Rules for paying witnesses
Cannot pay a lay witness any fee for testifying, but can pay reasonable travel expenses.
Cannot pay an expert witness a contingent fee (i.e., on the outcome of the case), okay to pay fees permitted by law.
What is prohibited witness preparation?
cannot counsel them to lie
cannot advise or cause a witness to hide or flee the jurisdiction for hte purpose of making the person unavailable as a witness.
Who can’t a lawyer talk to ex parte at trial?
judge
written communications to a judge are OK if copies are sent to the other side. But in general cannot have a convo w/o the other side knowing
juror
prospective juror
any other officials
Can lawyers investigate jurors?
Yes, discreetly for limited reasons, such as to determine whether there is any basis for a challenge. Reviewing a juror’s or prospective juror’s public internet presence is fine, but sending an access request to social media account is prohibited.
Can lawyers act with intent to disrupt tribunals?
No, under 3.5 they are not allowed
Can a lawyer talk with a juror after the case is over?
Yes, unless it’s prohibited by law or court order, juror has told lawyer they don’t want to talk, or communication involves misrepresentation, coercion, duress, or harassment.
Can a lawyer seek to illegally influence a judge, juror, prospective juror or other official?
No. There is an intent requirement however. Cannot give gifts, or intimidation.
What are lawyers NOT permitted to discuss publicly when a trial is ongoing? (if they participate in the litigation or investigation, or any lawyers associated w/ the firm or gov’t agency)
cannot make statements that:
1) lawyer knows/reasonably should know will be publicly disseminated; AND
2) are substantially likely to materially prejudice the adjudicative proceeding
also cannot make comments that are substantially likely to heighten public condemnation of the accused.
Examples:
character/credibility
results of examinations (e.g., lie detector tests)
whether D will plead guilty
Whether D confessed
Opinion that D is guilty or innocent
The fact that D was charged w/ a crime (unless couched with a statement that it was just an accusation)
inadmissible information
What can lawyers talk about publicly during a case, civil or criminal?
public info
dry facts (claims, offense, or defense involved, and names of people involved (except when illegal)
that an investigation of a matter is in progress
the scheduling or result of any step in litigation (judges ruling on a motion)
requests for assistance in obtaining evidence/info necessary
warning of danger concerning someone’s behavior when there is a likelihood of substantial harm to someone or the public interest
statements required to protect a client from “substantial undue prejudice” of recent publicity not initiated by lawyer/lawyer’s client.
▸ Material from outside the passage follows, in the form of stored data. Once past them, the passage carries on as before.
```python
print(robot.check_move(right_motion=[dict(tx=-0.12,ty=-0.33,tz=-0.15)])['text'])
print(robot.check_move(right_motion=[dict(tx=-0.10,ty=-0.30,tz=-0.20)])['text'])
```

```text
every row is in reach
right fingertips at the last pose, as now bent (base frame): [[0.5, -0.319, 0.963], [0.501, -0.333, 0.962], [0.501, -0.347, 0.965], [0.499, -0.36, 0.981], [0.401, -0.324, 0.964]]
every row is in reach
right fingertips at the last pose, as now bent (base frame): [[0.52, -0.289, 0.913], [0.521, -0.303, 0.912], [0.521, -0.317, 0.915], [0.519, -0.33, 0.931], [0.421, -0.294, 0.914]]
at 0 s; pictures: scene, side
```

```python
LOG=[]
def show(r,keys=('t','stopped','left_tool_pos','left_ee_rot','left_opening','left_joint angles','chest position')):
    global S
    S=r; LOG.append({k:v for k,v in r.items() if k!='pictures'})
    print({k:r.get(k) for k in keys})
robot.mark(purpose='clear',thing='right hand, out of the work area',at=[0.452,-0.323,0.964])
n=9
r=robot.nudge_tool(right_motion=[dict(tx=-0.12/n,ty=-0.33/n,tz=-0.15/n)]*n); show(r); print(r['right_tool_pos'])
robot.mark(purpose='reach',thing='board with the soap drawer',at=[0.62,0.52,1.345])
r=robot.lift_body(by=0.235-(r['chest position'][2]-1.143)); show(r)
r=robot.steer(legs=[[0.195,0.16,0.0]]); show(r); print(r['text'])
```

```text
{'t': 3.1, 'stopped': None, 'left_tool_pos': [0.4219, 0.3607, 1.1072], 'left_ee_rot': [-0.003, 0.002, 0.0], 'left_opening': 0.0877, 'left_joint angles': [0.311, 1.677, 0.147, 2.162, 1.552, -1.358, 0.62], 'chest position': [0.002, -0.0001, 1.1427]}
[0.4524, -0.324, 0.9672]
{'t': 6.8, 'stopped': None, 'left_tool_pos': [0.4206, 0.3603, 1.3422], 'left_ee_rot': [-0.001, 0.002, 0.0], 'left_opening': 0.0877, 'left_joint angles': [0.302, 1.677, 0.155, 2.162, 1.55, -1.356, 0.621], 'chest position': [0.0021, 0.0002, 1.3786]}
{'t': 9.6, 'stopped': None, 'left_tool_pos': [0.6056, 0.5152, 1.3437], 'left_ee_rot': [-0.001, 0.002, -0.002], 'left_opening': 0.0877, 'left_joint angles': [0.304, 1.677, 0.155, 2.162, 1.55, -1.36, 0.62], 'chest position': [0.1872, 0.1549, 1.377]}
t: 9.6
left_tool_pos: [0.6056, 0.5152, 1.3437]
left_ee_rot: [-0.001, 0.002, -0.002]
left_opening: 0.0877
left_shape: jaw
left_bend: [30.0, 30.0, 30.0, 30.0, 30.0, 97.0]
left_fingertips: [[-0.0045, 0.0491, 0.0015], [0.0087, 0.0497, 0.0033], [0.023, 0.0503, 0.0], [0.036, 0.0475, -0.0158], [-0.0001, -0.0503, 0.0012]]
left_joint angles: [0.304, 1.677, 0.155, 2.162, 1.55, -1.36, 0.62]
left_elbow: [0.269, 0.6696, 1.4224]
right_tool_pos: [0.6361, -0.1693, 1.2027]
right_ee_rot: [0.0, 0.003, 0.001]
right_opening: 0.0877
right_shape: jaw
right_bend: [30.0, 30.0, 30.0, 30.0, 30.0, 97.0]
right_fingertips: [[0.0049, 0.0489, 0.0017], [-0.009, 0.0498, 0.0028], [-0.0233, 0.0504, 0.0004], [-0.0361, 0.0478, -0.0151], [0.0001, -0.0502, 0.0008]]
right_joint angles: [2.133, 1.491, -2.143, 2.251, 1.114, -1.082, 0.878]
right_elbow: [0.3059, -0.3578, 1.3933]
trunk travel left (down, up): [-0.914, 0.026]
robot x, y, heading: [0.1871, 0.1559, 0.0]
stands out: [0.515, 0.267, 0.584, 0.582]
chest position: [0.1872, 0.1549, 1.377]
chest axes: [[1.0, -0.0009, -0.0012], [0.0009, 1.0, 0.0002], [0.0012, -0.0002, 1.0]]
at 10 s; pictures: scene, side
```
Statements are limited to what is necessary for protection.
What can lawyers publicly talk about in a criminal case specifically?
routine booking info, such as: ID, residence, occupation and family status of the accused, the fact, time and place of arrest, and the ID of investigating/arresting officers or agencies and the length of the investigation
information necessary to apprehend the accused
Can a lawyer be a witness if they are also trial counsel?
Under 3.7, a lawyer can’t be a trial counsel if also likely to be a necessary witness, unless:
testimony relates to an uncontested issue or formality
testimony relates to the nature/value of legal services in this case; or
client would suffer substantial hardship from lawyer’s disqualification
Lawyer can be trial counsel if different lawyer in firm is likely to be a witness, unless precluded by 1.9 or 1.7.